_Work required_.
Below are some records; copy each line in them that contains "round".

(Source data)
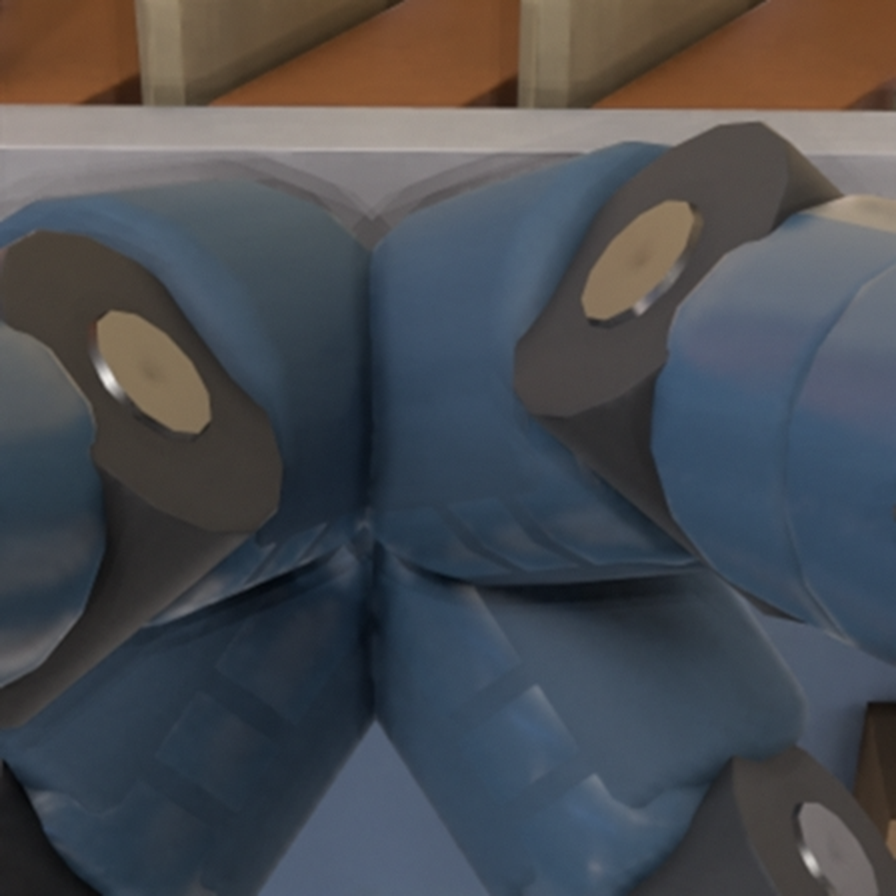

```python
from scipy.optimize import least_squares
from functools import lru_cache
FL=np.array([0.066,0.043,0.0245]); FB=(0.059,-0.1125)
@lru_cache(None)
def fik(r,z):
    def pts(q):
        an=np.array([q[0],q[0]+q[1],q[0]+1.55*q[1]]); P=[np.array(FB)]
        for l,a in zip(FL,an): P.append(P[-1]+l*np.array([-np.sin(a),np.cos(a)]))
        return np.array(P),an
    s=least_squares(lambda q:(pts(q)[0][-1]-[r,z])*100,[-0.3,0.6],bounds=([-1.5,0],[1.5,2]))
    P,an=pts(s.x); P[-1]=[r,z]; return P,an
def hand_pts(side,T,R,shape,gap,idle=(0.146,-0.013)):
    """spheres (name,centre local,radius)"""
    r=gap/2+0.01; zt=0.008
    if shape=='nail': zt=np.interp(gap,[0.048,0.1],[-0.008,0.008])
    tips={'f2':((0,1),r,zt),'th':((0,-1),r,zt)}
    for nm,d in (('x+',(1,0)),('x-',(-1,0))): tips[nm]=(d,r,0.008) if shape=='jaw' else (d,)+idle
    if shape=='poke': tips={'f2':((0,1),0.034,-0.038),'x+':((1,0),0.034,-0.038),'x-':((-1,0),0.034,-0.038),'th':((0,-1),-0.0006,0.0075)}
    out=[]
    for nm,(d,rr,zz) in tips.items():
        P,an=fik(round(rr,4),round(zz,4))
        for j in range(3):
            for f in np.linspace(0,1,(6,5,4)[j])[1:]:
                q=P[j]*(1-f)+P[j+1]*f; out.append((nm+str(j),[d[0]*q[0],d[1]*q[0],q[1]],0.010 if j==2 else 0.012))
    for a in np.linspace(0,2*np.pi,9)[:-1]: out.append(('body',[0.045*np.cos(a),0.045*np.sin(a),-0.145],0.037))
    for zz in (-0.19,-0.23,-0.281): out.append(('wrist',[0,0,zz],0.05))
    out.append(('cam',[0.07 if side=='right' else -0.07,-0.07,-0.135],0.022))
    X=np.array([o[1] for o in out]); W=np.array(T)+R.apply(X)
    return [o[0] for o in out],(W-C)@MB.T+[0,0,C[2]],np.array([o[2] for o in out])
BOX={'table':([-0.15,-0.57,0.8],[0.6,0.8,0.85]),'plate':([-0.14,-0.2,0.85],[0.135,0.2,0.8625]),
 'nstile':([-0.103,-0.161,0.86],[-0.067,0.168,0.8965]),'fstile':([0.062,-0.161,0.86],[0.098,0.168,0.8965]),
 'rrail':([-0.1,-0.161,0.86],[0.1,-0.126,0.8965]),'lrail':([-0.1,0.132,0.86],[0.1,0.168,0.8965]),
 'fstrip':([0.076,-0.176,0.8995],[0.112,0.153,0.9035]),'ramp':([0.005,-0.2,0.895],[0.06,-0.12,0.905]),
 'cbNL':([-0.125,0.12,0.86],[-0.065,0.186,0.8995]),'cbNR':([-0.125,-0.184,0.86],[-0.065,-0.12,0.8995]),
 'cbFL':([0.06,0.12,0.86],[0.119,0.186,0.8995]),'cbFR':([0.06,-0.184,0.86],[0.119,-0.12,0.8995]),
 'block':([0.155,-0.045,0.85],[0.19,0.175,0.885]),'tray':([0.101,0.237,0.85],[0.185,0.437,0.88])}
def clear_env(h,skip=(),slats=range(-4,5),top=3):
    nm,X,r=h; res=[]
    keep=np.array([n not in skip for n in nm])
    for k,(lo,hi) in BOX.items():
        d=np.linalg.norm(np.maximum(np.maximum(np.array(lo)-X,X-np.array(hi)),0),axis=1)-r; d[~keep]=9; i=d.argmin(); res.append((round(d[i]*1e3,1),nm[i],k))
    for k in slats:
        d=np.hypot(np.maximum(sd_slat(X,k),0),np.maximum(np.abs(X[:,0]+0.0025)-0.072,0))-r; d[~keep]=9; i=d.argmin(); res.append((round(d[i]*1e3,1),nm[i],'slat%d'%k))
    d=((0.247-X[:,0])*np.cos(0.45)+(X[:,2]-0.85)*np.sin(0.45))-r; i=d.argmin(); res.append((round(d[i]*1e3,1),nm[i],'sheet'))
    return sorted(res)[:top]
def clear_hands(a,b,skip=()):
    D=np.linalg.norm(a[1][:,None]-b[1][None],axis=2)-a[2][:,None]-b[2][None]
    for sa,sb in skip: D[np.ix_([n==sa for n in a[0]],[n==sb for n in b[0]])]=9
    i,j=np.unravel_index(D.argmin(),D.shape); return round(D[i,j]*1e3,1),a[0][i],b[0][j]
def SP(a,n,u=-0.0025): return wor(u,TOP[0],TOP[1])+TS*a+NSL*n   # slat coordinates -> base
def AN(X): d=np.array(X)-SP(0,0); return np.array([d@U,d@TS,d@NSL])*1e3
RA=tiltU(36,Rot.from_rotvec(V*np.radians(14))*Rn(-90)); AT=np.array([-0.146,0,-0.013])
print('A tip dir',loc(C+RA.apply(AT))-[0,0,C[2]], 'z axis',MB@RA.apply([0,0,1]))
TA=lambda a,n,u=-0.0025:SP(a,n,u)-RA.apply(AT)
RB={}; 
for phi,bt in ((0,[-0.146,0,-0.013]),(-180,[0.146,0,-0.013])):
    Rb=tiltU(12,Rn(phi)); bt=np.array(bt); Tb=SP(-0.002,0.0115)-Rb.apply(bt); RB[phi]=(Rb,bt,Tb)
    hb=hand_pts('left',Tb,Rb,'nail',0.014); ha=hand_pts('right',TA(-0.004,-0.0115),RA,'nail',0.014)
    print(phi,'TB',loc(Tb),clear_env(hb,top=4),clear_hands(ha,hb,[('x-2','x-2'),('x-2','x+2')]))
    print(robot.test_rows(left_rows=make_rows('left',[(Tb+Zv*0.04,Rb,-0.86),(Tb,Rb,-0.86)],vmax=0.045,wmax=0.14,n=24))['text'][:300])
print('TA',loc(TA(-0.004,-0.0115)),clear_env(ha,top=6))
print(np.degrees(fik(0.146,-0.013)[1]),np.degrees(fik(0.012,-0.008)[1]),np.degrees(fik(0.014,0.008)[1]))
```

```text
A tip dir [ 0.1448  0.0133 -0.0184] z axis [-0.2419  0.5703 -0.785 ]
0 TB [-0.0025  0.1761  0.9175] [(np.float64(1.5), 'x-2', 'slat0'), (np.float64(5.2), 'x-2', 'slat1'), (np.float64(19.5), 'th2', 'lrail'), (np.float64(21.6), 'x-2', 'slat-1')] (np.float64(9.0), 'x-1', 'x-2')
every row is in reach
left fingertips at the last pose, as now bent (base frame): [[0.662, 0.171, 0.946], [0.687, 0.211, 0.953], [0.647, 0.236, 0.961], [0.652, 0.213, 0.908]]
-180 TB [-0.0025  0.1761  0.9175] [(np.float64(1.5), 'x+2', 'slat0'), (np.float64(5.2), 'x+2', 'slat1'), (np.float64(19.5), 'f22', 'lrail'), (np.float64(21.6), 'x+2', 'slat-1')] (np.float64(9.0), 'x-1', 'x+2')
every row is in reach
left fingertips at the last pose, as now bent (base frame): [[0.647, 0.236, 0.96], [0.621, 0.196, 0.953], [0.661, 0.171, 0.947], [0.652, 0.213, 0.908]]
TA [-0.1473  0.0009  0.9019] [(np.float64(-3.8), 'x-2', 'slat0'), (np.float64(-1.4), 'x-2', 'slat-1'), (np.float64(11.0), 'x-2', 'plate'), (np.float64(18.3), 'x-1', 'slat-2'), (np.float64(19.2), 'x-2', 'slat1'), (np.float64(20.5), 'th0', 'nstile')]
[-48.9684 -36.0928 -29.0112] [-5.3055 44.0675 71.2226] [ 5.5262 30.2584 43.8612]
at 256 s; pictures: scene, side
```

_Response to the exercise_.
        P,an=fik(round(rr,4),round(zz,4))
        d=np.linalg.norm(np.maximum(np.maximum(np.array(lo)-X,X-np.array(hi)),0),axis=1)-r; d[~keep]=9; i=d.argmin(); res.append((round(d[i]*1e3,1),nm[i],k))
        d=np.hypot(np.maximum(sd_slat(X,k),0),np.maximum(np.abs(X[:,0]+0.0025)-0.072,0))-r; d[~keep]=9; i=d.argmin(); res.append((round(d[i]*1e3,1),nm[i],'slat%d'%k))
    d=((0.247-X[:,0])*np.cos(0.45)+(X[:,2]-0.85)*np.sin(0.45))-r; i=d.argmin(); res.append((round(d[i]*1e3,1),nm[i],'sheet'))
    i,j=np.unravel_index(D.argmin(),D.shape); return round(D[i,j]*1e3,1),a[0][i],b[0][j]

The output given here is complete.